Por entonces, su madre, ya viuda, se había trasladado a Oakley, Wyoming, donde había abierto una tienda de antigüedades. Era la mejor oportunidad y el mejor lugar al que podía huir una supermodelo, para aprender a respirar y a dormir, y a tener ilusiones otra vez.
Se retiró sin decir nada, usó sus ahorros para poder cancelar su contrato y desapareció sin dejar rastro. Nunca había vuelto la vista atrás.
Hasta aquel mismo día.
No se había dado cuenta de que aquel extraño de la tienda era un conocido presentador hasta que no había hablado con él. Pero, en el momento en que se había dado cuenta, había sabido que iba persiguiendo a Glitter Baby. Ese hombre procedía de aquel mundo que tan bien conocía ella. Si podía beneficiarse de algún tipo de publicidad, lo haría.
Maxie se dio cuenta de que el pobre Boo estaba agotado de tanto ir detrás de ella, así que se detuvo.
El pobre perro no tenía ni idea de la tormenta que estaba a punto de caer. Lo único que lo preocupaba era que se había perdido su siesta de la mañana y que su dueña se había vuelto repentinamente loca.
Maxie se sentó en el columpio del porche y acarició al perro.
–Ya está, cariño –le dijo–. Puedes dormirte y soñar con un montón de gatos a los que perseguir. Bien… así es, duérmete.
Boo era asmático, gordo y un vago incurable, pero era su único amigo verdadero. Juntos habían pasado por muchas cosas. Boo sabía escuchar, sobre todo si compartía sus espaguetis con él. Le daba lo mismo lo que hubiera sido o dejado de ser Maxie en su anterior vida.

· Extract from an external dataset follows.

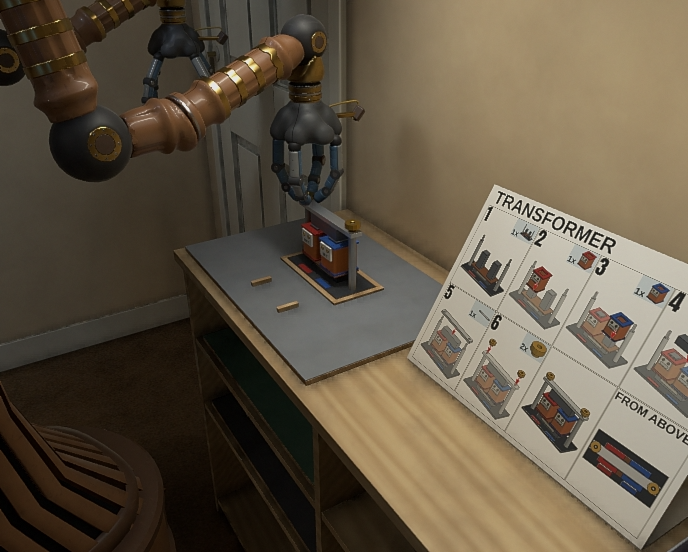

Maxie no estaba dispuesta a perder todo lo que había ganado distanciándose de aquel mundo. Pero Connor Garret podía poner en peligro su estabilidad. Maxie no estaba segura de haberlo podido engañar con su aparente frialdad. Había algo en sus ojos, una intensidad que contrastaba con su aire juvenil de jugador de béisbol. A Maxie la desconcertaba.

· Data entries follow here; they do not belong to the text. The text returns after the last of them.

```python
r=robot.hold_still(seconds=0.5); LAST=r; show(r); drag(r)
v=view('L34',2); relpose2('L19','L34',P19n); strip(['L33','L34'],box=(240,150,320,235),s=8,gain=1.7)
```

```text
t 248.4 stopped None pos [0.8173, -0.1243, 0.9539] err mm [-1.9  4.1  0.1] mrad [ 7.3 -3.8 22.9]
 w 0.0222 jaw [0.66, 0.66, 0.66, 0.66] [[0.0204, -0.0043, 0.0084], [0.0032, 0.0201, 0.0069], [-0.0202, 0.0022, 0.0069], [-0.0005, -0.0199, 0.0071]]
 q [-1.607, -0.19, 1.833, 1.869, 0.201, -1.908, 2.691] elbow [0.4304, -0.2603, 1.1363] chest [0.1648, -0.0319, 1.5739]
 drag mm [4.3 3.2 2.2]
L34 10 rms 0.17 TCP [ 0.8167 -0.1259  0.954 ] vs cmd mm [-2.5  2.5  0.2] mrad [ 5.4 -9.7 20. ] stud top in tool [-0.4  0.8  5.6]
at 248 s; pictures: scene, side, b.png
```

De pronto, pensó en lo que ocurriría si realmente descubría que estaba allí. No quería enfrentarse a la opinión pública, a comentarios sobre su pelo o sobre cómo había engordado.

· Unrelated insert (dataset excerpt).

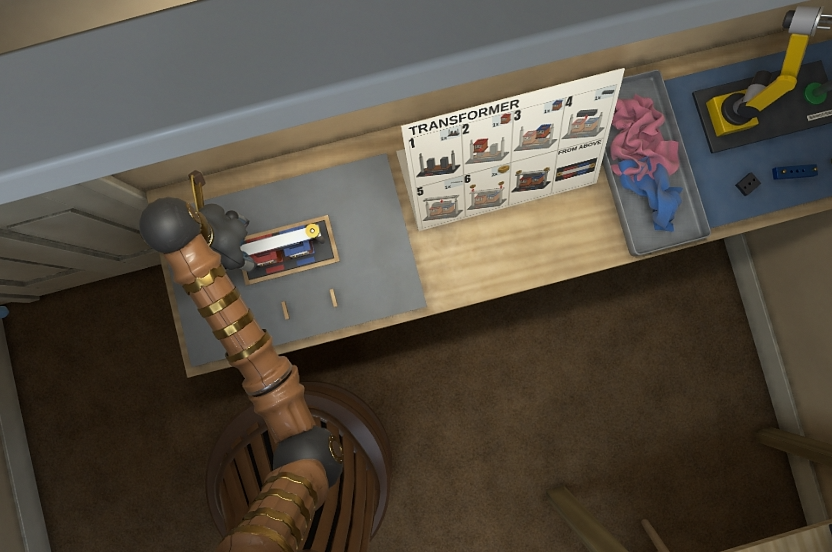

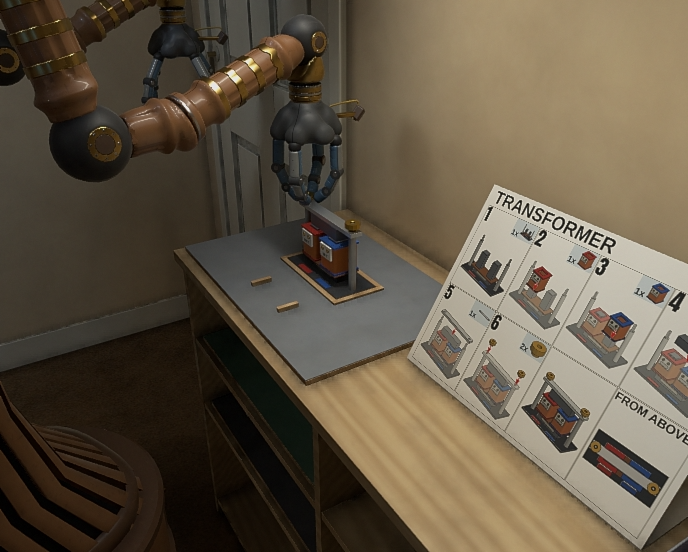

Cerró los ojos. Lo que otros pensaran sobre ella le era absolutamente indiferente. Maxie Calhoon estaba contenta consigo misma y no quería volver atrás.
Quizá, no tenía motivos para preocuparse. Posiblemente. Connor Garret no relacionaría jamás a Maxie Calhoon con Glitter Baby. Las dos mujeres no tenían nada en común.
Algún día recordaría aquel encuentro en la tienda y se reiría de su propia paranoia. ¡Sí, claro, y algún día a sus vacas les crecerían alas y volarían!
Lo que tenía que hacer era tranquilizarse.
Se metería en casa, se haría unos espaguetis y comería. Después, le quedaban muchas cosas aún por hacer. Tenía que fertilizar las plantas. ¡Pero no había recogido el abono!
Estupendo.
Para ser un hombre al que ni siquiera conocía, tenía que reconocer que se las había arreglado muy bien para estropearle el día.
¿Sería la dirección equivocada?
Connor salió del coche y se quitó las gafas de sol. Miró a la casa desde la carretera. Parecía un poco «la casa de la pradera», con las ventanas llenas de flores y unos pinos altos al frente.
Detrás de la casa se veía un establo y un terreno de pasto fresco, donde los animales comían.
Era un lugar encantador, pero para nada el tipo de sitio en el que se habría imaginado a una mujer como Glitter Baby. Connor había hecho sus averiguaciones sobre el tipo de sitios en los que vivía. Había tenido varios apartamentos, tanto en América como fuera, pero nunca los había terminado de amueblar. Normalmente, nunca estaba en el mismo sitio durante más de una semana, por lo que su casa real eran los hoteles de cinco estrellas.
Quizás aquel era el tipo de casa que una modelo elegía para esconderse del mundo.